Original petition for habeas corpus.


Leave to file this original petition for habeas corpus was granted on September 20, 1973, and the matter is now before us on the petition, the respondents' motion to dismiss, and facts stipulated by the petitioner, Henry C. Ponder, and the respondents, who are officials of the Department of Corrections.

In June of 1962, a jury in the circuit court of Cook County found Ponder guilty of assault with intent to commit murder, and he was sentenced to imprisonment for not less than 1 nor more than 14 years. In July of 1962, Ponder pleaded guilty to two indictments charging him with voluntary manslaughter and to one indictment charging him with armed robbery. On his pleas of guilty he was sentenced to three concurrent terms of imprisonment for not less than 2 nor more than 20 years. These sentences were to be served concurrently with the sentence for assault with attempt to commit murder. His post-conviction petition, which alleged that his pleas of guilty were coerced, was denied after a hearing, and the appellate court affirmed. People v. Ponder (1973), 10 Ill. App.3d 613.

The petition alleges that Ponder is due to be released from the Illinois State Penitentiary at Joliet on May 29, 1975, that 27 months of his "good time" credits were revoked without due process of law by the Department of Corrections in prison disciplinary proceedings conducted in 1966, 1967, and 1971, and that if those credits were restored, he would be eligible for immediate and unconditional release.

Summarized, in 1966 Ponder was charged with having refused to obey an order, having threatened a prison officer, and having called an officer obscene names; in 1967 he was charged with having created a disturbance in the isolation office by refusing to go to his isolation cell when ordered to do so, cursing prison officers and resisting and fighting officers as they placed him in an isolation cell.

Both in 1966 and in 1967, the Disciplinary Captain of the Illinois State Penitentiary at Joliet conducted a fact-finding hearing to determine the truth of the charges. Ponder was notified orally of the accusations against him either at the time he appeared before the Disciplinary Captain or immediately prior thereto. Written statements of the accusing guards were read at the hearing, and Ponder was given an opportunity to respond. In each instance the Disciplinary Captain adopted the written statements of the guards as his findings of fact and referred the findings to the Merit Staff of the prison for review and disciplinary action. One of the five members of the Merit Staff was the Disciplinary Captain who had conducted the fact-finding hearing. Ponder did not appear before the Merit Staff. As a result of the proceedings in 1966 and 1967, the Merit Staff recommended that a total of 15 months of Ponder's "good time" be revoked. Both the warden of the prison and the Director of the Department of Corrections approved those recommendations.

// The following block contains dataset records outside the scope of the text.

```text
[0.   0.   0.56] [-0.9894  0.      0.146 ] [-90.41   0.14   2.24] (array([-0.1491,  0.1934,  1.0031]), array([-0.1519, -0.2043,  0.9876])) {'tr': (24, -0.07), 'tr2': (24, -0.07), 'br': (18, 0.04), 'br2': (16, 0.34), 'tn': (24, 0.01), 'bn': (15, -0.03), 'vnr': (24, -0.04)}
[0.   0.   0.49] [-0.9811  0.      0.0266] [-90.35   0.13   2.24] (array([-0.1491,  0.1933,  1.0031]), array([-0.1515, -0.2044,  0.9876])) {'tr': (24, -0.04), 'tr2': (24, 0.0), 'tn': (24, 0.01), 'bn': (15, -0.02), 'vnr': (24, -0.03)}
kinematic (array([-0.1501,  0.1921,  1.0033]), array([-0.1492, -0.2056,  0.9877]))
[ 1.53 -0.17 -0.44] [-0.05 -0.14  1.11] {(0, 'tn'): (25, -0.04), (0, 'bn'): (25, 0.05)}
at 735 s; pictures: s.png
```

In 1971, Ponder was charged with striking and fighting with prison guards. A three-member disciplinary committee, one of whom was a non-custodial employee of the prison, conducted another fact-finding hearing. Ponder was given written notice of the accusations against him either at the time of the hearing or immediately prior to his appearance. Written statements of the accusing guards were read at the hearing, and Ponder responded by admitting the truth of the charges. The disciplinary committee adopted the written statements of the guards as its findings of fact, gave Ponder a written statement of their decision, and recommended that he forfeit one year of good time. The findings and recommendation were referred to the Merit Staff.

In 1971, the administrative regulations required that the Merit Staff have five members

"* * * composed of persons in the following classifications, as designated by the Chief Administrative Officer:

a. An Assistant Chief Administrative Officer — Merit Staff Chairman,

b. Two members of the program staff,

c. Two senior custodial staff members of lieutenant rank or above."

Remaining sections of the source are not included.